Legal Recourses Exhausted
The seven Loxicha prisoners deny that they belonged to the EPR and participated in the uprising. Furthermore, Erica argues that the government’s charges against her father are contradictory and unlawful: “The State accuses my father of participating in a rebellion, but he was judged as a common criminal.”
Erica points out that Article 137 of Mexico’s Federal Penal Code states, “When the crimes of homicide, robbery, kidnapping, looting, and other crimes are committed during a rebellion, the rules of combat apply. The rebels will not be responsible for the homicides nor injuries occasioned by the acts of a combatant…” If the Loxichas were tried and convicted as rebels—as the government claims they are—instead of common criminals, they would have been sentenced to 1-20 years for rebellion instead of thirty years for homicide and terrorism. In other words, they could have possibly already served their sentences instead of living in federal prison alongside some of the drug war’s most ruthless convicts.
The Loxicha prisoners have exhausted their legal options within the Mexican court system. On May 6, 2013, Alvaro Sebastián filed a complaint with the Inter-American Human Rights Commission in the hopes that the Inter-American Human Rights Court will hear his case. Because the Mexican government is legally required to abide by all Inter-American Human Rights Court verdicts, a favorable verdict is his only remaining legal recourse.

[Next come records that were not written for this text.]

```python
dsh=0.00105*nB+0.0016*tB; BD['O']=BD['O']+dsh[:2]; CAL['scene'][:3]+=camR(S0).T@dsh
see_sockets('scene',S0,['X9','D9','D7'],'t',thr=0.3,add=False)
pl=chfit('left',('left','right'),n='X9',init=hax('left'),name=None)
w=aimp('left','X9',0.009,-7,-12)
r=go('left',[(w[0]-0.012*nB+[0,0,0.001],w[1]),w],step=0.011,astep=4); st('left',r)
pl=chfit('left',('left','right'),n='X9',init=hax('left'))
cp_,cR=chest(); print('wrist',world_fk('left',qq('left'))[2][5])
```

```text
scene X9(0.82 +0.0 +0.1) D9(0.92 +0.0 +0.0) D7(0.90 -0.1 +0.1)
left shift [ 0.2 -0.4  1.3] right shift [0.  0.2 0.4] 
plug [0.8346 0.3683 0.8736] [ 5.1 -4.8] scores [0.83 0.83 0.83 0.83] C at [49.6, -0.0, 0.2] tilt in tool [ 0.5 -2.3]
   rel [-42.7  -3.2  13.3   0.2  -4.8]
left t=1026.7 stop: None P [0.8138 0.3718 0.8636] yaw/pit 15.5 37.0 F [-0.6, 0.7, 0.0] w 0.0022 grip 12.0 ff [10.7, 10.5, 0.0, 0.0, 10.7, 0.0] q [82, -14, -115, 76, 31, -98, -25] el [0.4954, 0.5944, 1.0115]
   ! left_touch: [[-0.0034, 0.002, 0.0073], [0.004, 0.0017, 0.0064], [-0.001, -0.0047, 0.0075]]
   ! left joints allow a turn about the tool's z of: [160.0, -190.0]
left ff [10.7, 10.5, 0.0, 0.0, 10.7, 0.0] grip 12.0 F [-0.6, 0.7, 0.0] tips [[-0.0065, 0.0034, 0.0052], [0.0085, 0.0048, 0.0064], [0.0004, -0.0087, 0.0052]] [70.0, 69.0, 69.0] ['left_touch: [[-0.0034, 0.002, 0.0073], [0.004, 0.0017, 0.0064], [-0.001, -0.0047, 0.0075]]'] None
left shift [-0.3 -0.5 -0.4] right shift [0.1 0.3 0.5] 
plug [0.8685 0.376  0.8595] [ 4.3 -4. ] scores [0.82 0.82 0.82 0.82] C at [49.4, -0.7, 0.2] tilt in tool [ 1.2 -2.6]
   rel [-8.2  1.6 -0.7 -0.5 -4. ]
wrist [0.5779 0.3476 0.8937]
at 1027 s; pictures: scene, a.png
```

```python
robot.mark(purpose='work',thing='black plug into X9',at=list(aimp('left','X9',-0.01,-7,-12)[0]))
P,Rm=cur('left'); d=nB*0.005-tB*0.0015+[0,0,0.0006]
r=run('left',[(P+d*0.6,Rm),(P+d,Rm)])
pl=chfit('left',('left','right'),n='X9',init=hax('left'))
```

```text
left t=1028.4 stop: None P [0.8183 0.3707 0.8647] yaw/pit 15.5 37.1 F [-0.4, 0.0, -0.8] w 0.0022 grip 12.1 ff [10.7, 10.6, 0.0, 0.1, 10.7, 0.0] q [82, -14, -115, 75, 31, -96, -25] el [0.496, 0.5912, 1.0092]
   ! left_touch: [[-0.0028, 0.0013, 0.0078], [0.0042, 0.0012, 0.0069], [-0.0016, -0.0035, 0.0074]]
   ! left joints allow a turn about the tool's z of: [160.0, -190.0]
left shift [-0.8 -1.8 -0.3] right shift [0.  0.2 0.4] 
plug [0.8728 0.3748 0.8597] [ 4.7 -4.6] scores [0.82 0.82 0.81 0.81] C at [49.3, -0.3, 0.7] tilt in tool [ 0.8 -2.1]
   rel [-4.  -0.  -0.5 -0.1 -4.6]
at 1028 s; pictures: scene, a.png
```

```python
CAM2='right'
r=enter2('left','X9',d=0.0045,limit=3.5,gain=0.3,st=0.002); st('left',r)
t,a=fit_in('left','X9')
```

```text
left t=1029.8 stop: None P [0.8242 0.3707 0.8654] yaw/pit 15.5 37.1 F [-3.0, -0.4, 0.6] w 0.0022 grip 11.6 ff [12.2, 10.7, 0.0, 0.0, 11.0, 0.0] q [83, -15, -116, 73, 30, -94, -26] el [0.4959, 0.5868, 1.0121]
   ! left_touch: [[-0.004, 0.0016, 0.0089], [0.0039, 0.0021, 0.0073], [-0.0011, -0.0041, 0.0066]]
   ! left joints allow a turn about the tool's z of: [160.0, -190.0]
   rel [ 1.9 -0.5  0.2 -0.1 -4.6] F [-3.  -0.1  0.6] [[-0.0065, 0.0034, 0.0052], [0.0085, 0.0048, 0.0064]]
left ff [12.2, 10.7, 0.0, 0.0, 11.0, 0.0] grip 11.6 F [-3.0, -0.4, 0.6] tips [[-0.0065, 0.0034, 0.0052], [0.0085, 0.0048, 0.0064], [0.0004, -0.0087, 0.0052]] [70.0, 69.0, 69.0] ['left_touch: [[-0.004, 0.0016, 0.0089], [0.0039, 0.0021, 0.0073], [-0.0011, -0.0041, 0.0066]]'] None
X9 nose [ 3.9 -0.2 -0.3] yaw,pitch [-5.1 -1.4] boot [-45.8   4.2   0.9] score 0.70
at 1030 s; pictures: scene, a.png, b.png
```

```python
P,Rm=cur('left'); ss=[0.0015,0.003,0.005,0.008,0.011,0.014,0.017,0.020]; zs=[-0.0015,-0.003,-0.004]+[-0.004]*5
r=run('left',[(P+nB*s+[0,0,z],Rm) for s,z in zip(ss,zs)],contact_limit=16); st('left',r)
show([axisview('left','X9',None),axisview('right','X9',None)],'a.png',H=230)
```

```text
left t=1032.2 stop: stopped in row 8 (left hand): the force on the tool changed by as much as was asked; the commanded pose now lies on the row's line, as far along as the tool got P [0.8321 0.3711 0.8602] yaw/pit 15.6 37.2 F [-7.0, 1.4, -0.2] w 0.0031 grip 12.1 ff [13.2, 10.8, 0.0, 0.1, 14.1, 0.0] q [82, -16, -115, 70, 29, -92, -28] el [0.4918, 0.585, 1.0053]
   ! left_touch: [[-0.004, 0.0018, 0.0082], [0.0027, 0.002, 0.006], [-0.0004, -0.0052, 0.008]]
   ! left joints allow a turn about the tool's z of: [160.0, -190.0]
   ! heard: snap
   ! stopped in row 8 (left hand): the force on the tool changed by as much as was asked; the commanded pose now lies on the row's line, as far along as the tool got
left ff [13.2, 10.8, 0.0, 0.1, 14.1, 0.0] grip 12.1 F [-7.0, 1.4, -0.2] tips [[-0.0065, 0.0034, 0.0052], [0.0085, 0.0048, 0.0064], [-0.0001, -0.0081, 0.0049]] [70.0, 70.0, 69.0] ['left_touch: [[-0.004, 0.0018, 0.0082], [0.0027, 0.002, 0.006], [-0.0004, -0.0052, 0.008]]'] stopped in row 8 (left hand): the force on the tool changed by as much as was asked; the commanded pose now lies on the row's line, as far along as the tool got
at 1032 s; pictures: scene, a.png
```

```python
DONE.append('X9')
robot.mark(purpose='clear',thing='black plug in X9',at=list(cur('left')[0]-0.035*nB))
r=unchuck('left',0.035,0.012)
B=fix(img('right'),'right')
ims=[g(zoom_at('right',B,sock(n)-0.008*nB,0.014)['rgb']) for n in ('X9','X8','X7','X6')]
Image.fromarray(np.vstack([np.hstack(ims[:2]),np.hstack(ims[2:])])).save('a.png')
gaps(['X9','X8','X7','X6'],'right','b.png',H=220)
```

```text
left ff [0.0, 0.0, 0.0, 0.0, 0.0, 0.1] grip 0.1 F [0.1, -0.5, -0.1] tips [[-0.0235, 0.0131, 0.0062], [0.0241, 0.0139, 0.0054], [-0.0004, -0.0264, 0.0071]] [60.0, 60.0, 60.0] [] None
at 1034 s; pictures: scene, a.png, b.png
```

However, Sebastián and his supporters, known as the Voice of the Zapotec Xiches Collective, are not idly waiting for the Inter-American Commission to review his case. They believe political pressure from civil society will ultimately free Sebastián and the other Loxicha prisoners.
Sebastián has followed in the footsteps of other high-profile indigenous political prisoners and publicly declared his support for the Zapatistas. During his tour of Mexico in 2006, the Zapatistas’ Subcomandante Marcos appealed to supporters to create a national campaign for the liberation of the country’s political prisoners. Since then, dozens of indigenous political prisoners and their supporters, particularly in the Zapatistas’ home state of Chiapas, have united under the Zapatista banner to agitate for their freedom.
The strategy gives political prisoners access to the Zapatistas’ supporters around the world. The resulting political pressure has forced the government to release dozens of imprisoned Zapatista supporters, including Gloria Arenas and her husband Jacobo Silva Nogales, both former commanders of the Guerrero-based Revolutionary Army of the Insurgente People (ERPI).